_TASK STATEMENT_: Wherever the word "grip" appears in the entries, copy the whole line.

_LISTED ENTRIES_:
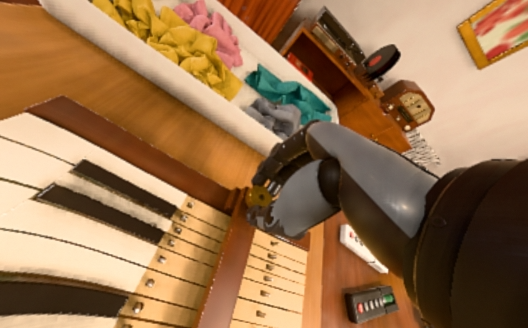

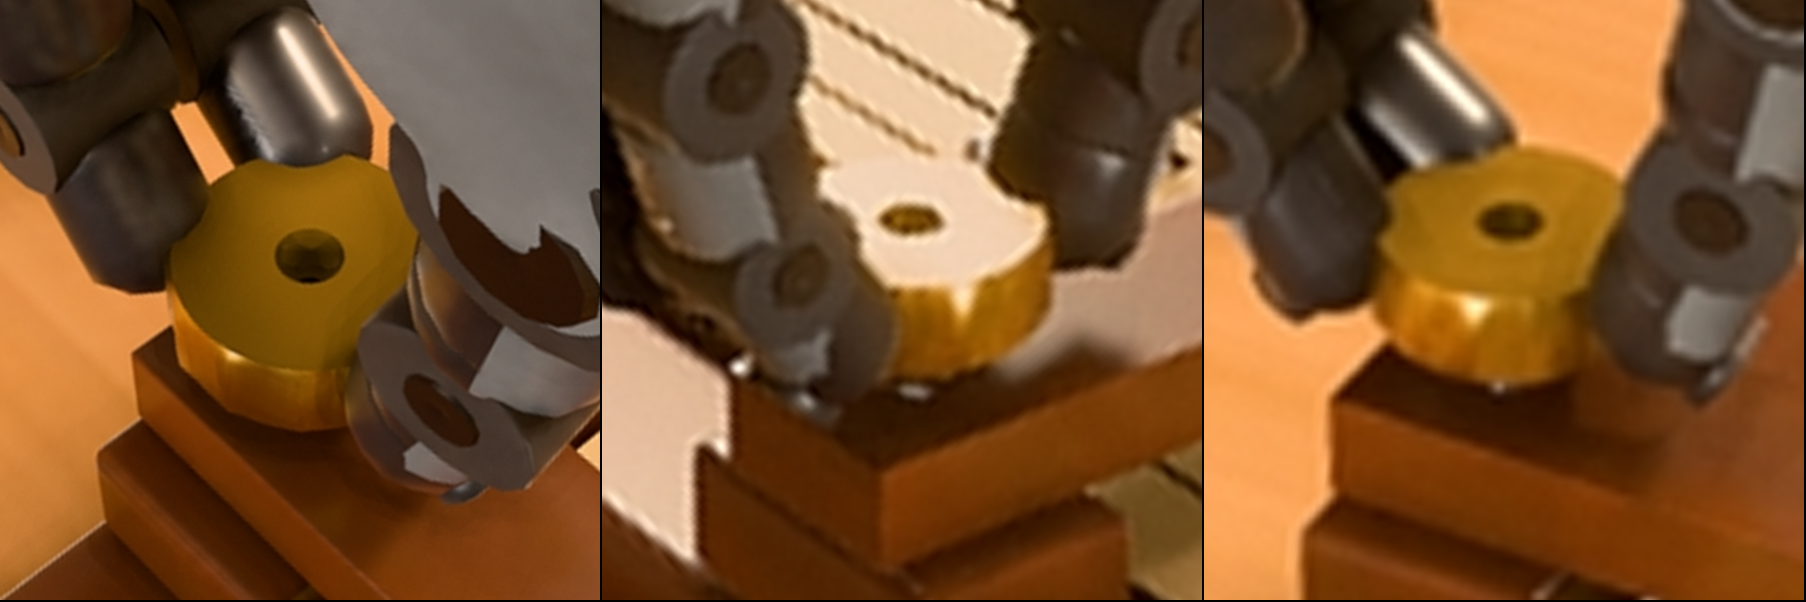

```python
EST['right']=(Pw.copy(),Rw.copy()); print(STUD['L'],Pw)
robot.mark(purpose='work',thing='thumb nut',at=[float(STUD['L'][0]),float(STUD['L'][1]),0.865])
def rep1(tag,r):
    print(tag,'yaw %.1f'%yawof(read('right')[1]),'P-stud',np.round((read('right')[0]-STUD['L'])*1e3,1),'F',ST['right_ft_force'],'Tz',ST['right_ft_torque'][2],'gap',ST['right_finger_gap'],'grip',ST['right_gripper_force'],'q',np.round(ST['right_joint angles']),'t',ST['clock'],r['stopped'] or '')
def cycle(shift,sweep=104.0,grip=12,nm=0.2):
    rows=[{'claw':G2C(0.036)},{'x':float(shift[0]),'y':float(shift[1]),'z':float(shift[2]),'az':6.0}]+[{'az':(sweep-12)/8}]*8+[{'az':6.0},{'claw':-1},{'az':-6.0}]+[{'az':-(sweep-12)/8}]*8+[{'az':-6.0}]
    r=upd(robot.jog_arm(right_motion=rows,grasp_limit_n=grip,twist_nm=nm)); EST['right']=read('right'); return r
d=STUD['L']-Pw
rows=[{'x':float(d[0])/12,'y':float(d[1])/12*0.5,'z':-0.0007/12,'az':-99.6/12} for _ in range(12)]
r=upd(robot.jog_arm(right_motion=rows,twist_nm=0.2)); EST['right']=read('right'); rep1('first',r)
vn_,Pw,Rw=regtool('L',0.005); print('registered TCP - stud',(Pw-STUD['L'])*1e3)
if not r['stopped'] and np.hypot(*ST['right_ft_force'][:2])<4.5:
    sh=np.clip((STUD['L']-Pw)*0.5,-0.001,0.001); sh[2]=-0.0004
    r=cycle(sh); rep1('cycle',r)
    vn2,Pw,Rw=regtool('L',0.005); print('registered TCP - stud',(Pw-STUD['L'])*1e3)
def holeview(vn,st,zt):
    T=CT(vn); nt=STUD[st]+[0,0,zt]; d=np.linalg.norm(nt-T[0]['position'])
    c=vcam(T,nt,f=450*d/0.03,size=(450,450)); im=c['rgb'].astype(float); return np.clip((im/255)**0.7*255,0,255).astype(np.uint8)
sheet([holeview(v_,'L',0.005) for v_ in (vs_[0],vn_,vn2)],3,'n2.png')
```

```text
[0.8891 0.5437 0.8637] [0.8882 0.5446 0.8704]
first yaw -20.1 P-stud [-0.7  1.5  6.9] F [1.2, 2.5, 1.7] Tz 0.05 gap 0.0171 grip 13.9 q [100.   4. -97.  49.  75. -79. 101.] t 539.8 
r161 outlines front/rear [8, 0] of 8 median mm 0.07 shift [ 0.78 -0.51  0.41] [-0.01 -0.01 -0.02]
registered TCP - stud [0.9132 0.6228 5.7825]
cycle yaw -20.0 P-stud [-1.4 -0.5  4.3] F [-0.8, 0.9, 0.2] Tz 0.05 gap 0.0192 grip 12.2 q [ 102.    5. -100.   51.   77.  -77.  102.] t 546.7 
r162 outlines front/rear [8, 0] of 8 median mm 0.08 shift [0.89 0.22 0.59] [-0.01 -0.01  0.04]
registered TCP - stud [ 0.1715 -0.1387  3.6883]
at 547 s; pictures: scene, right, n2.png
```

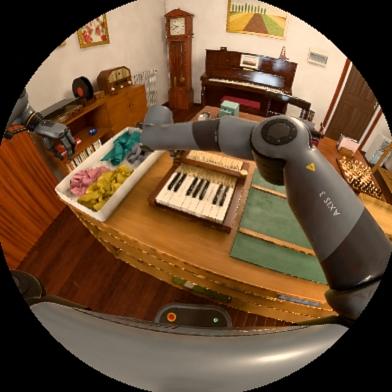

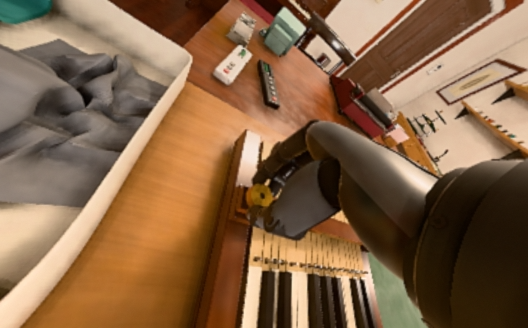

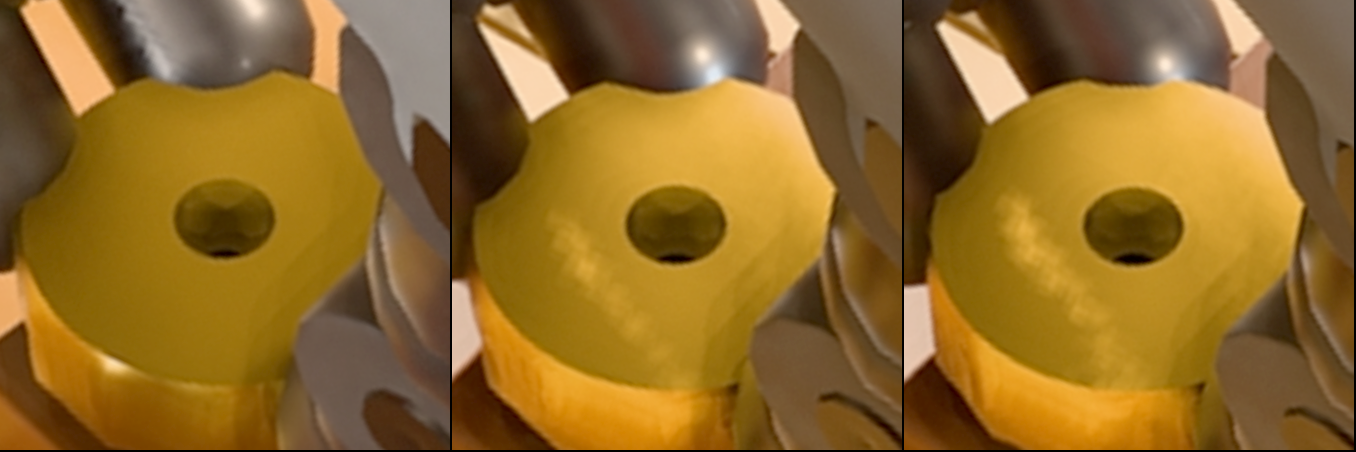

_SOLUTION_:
    print(tag,'yaw %.1f'%yawof(read('right')[1]),'P-stud',np.round((read('right')[0]-STUD['L'])*1e3,1),'F',ST['right_ft_force'],'Tz',ST['right_ft_torque'][2],'gap',ST['right_finger_gap'],'grip',ST['right_gripper_force'],'q',np.round(ST['right_joint angles']),'t',ST['clock'],r['stopped'] or '')
def cycle(shift,sweep=104.0,grip=12,nm=0.2):
    r=upd(robot.jog_arm(right_motion=rows,grasp_limit_n=grip,twist_nm=nm)); EST['right']=read('right'); return r
first yaw -20.1 P-stud [-0.7  1.5  6.9] F [1.2, 2.5, 1.7] Tz 0.05 gap 0.0171 grip 13.9 q [100.   4. -97.  49.  75. -79. 101.] t 539.8 
cycle yaw -20.0 P-stud [-1.4 -0.5  4.3] F [-0.8, 0.9, 0.2] Tz 0.05 gap 0.0192 grip 12.2 q [ 102.    5. -100.   51.   77.  -77.  102.] t 546.7 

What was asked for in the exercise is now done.